Alzheimer's drug market starts to shrivel as caseload explodes

Global market for Alzheimer's disease, 2011-2017 ($ in millions)--Courtesy of BCC Research

Anyone trying to understand why biopharma companies regularly burn through hundreds of millions of dollars of their R&D cash on shaky Alzheimer's therapies should check out a new report from BCC looking at the state of the market for dementia drugs. According to analysts, the Alzheimer's drug market peaked last year at $10.2 billion and will now slide 1.5% per year until 2017, when the cash returns will slide to about $9.5 billion.

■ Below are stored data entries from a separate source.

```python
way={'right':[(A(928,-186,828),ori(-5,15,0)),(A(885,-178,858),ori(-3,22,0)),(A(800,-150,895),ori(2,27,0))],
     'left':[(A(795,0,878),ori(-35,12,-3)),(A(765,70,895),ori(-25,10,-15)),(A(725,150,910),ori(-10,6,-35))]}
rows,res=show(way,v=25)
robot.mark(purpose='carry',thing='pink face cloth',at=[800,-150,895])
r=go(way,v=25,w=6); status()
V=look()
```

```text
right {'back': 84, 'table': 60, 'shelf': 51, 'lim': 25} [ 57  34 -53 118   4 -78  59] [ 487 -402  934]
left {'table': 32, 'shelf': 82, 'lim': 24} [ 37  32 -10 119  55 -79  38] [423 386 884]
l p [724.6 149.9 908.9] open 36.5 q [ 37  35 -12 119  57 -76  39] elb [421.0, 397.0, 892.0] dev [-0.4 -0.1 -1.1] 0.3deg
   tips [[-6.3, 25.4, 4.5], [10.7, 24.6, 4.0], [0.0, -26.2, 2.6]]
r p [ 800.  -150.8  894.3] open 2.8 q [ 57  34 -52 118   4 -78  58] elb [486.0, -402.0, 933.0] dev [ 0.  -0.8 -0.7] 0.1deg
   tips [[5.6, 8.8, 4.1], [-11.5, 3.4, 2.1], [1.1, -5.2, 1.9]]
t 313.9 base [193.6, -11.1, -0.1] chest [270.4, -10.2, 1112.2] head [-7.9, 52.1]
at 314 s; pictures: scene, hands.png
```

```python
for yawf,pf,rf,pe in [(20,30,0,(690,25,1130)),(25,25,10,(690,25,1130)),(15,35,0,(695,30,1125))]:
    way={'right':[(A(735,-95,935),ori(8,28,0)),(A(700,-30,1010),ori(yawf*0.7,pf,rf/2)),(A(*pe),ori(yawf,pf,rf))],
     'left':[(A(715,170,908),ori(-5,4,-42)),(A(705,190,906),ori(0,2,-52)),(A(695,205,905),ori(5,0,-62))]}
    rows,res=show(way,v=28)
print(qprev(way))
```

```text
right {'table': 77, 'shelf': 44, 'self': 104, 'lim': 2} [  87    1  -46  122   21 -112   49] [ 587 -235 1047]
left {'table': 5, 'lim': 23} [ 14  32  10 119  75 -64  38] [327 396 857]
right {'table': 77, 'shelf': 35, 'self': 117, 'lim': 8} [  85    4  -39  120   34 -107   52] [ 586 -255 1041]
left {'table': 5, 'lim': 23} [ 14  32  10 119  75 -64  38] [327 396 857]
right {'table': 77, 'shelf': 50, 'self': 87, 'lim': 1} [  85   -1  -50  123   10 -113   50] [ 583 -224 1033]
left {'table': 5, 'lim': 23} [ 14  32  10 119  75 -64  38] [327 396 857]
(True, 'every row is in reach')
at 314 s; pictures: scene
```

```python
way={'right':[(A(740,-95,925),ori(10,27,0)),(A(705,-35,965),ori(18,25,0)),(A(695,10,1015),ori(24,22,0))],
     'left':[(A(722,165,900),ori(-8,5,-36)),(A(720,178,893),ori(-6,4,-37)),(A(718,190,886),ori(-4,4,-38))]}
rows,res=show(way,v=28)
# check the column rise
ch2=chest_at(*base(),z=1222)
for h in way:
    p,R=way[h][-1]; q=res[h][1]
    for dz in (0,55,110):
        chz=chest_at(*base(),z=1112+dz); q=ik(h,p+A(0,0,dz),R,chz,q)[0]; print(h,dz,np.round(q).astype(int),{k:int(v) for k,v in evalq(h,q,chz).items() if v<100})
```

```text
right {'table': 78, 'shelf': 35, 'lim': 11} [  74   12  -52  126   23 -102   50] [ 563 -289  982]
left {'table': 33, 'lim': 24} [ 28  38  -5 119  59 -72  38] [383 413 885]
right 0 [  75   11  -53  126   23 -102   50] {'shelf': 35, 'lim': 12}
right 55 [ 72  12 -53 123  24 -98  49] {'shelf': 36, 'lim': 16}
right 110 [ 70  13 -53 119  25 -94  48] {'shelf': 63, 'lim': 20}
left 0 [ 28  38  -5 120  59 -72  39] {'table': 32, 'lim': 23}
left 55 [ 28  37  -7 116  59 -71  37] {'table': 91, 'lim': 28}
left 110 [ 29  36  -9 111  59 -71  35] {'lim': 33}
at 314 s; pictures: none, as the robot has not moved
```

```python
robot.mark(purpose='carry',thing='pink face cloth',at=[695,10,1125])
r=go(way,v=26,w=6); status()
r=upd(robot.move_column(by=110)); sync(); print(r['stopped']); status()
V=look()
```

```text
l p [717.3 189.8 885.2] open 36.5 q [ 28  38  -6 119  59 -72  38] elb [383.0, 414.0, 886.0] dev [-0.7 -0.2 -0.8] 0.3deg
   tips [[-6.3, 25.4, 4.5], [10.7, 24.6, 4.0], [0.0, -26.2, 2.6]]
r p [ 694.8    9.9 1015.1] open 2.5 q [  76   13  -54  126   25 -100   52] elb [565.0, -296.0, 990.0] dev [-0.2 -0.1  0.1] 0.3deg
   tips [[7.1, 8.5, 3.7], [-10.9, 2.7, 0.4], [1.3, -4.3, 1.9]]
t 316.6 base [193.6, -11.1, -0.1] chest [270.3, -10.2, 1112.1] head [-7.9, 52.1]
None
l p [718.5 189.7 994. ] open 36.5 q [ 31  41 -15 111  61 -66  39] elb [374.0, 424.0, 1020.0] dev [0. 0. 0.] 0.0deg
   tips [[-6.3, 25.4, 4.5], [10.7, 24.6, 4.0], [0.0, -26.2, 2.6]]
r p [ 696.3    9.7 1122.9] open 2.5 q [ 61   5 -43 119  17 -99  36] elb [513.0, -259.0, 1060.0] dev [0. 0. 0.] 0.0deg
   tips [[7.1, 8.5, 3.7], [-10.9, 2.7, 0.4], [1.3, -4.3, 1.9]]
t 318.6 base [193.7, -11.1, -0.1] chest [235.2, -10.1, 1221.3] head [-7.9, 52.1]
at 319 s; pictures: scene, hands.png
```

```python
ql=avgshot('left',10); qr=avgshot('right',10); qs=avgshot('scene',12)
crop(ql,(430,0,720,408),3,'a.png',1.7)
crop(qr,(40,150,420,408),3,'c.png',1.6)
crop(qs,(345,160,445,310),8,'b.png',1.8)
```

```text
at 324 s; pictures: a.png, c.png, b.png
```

The reason for the coming slide, they say, revolves around the fact that drug developers have been able to come up with nothing effective to treat Alzheimer's since Aricept was approved 15 years ago. But now that generic alternatives are on the way for Aricept, Exelon and Namenda, the cash flow will start to dwindle significantly.

Of course, any company that manages to get an effective drug through to an approval would be positioned to clean up. Every second a U.S. citizen develops the memory-wasting disease, which now afflicts 5.4 million Americans. And with the world's population aging rapidly, the neurological disease is expected to boom in the elderly, with the patient population swelling from 21 million in 2010 to 53 million in 2050.

Look for the diagnostics and biomarker fields to benefit first as researchers find better ways to diagnose the ailment. And from there drug developers stand to benefit by turning new knowledge about the role of proteins and enzymes into new therapies.

"The market is just waiting for the next big innovation in Alzheimer's disease treatment and prevention," notes BCC. But based on a string of late-stage failures over the past year--for solanezumab, bapineuzumab and Gammagard--there's no telling just how long that wait will last.